The Long Walk

Since I was in high school I have suffered from cluster headaches. Fortunately, it has been several years since I have suffered an episode. However, for years I lived with persistent daily bouts of scathing pain for weeks and sometimes months at a time. One of the things I discovered from living with pain was that over time, your ability to cope with fairly minor pain tended to decrease. It was like dealing with excruciating pain took so much physical and mental energy that when more garden variety pain from something as simple as an upset stomach or a stubbed toe came along, you just didn’t have the mental reserves left to deal with it.

I have thought of this fact fairly often over the past couple of months. If you’ve read my blog at all in the last few weeks, you already know that my family has been going through a difficult time and I have not been dealing with it all that well. Which has surprised me.

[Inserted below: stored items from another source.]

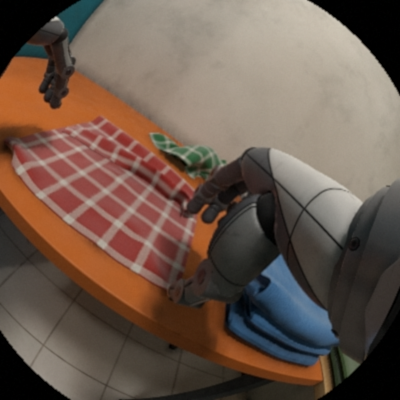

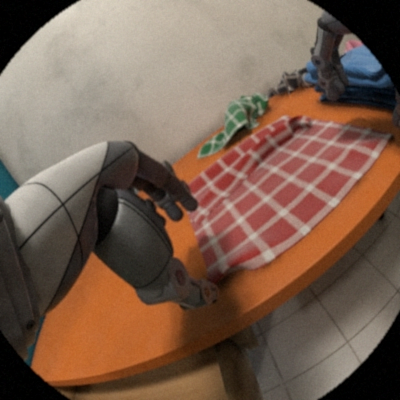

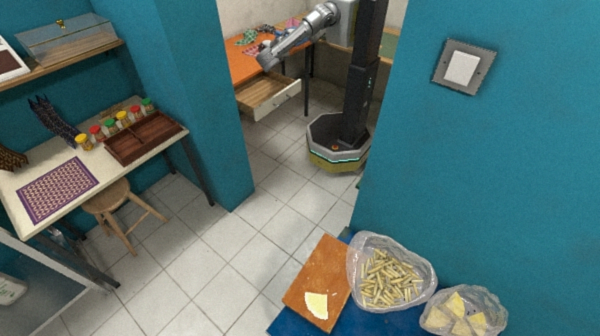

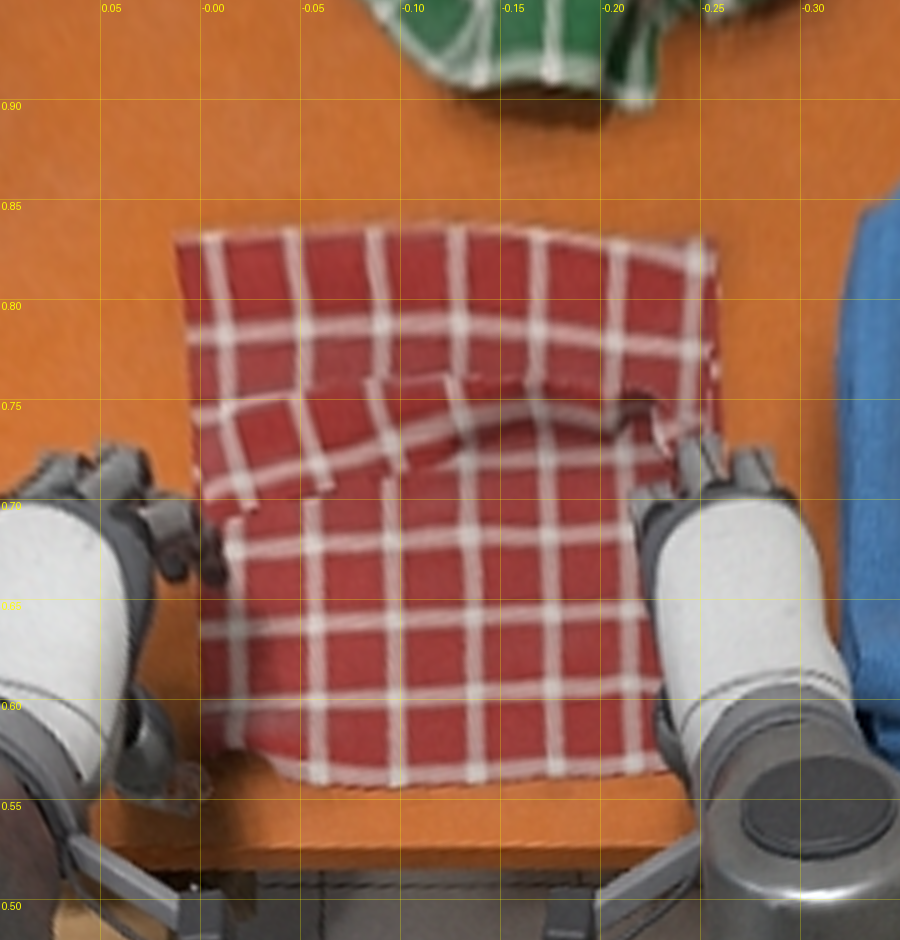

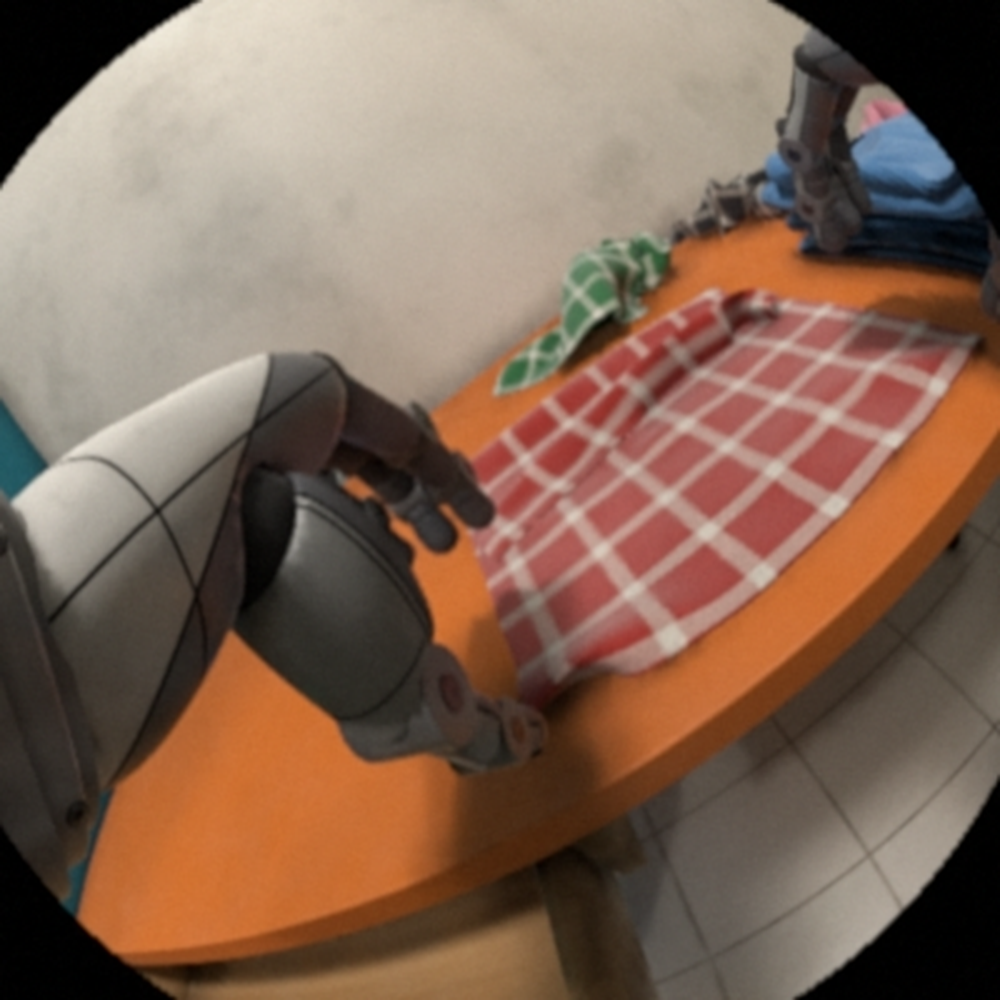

Although our situation is terrible and could potentially get much worse, I’ve handled situations just as bad or worse without diving into the sort of despair and bitterness which I have been struggling with for the last few weeks. I have found myself questioning the very existence of God as well as His faithfulness and His good heart. Which, given all that He has seen me through before and my well established relationship with Him is ridiculous. I think that part of what has thrown me so off balance this time is precisely that I’ve been down this road so many times before, I’ve shown my faithfulness, I’ve trusted in God in the middle of an evil place. So why am I finding myself back on this road again? Haven’t I already gone over this ground and been found faithful? There’s really nothing to be gained by going back over all of this again – can’t we move on now? Just like with my cluster headaches, the fact that I had been through worse before seemed to be making it harder for me to deal with a fresh bout of struggle, not easier.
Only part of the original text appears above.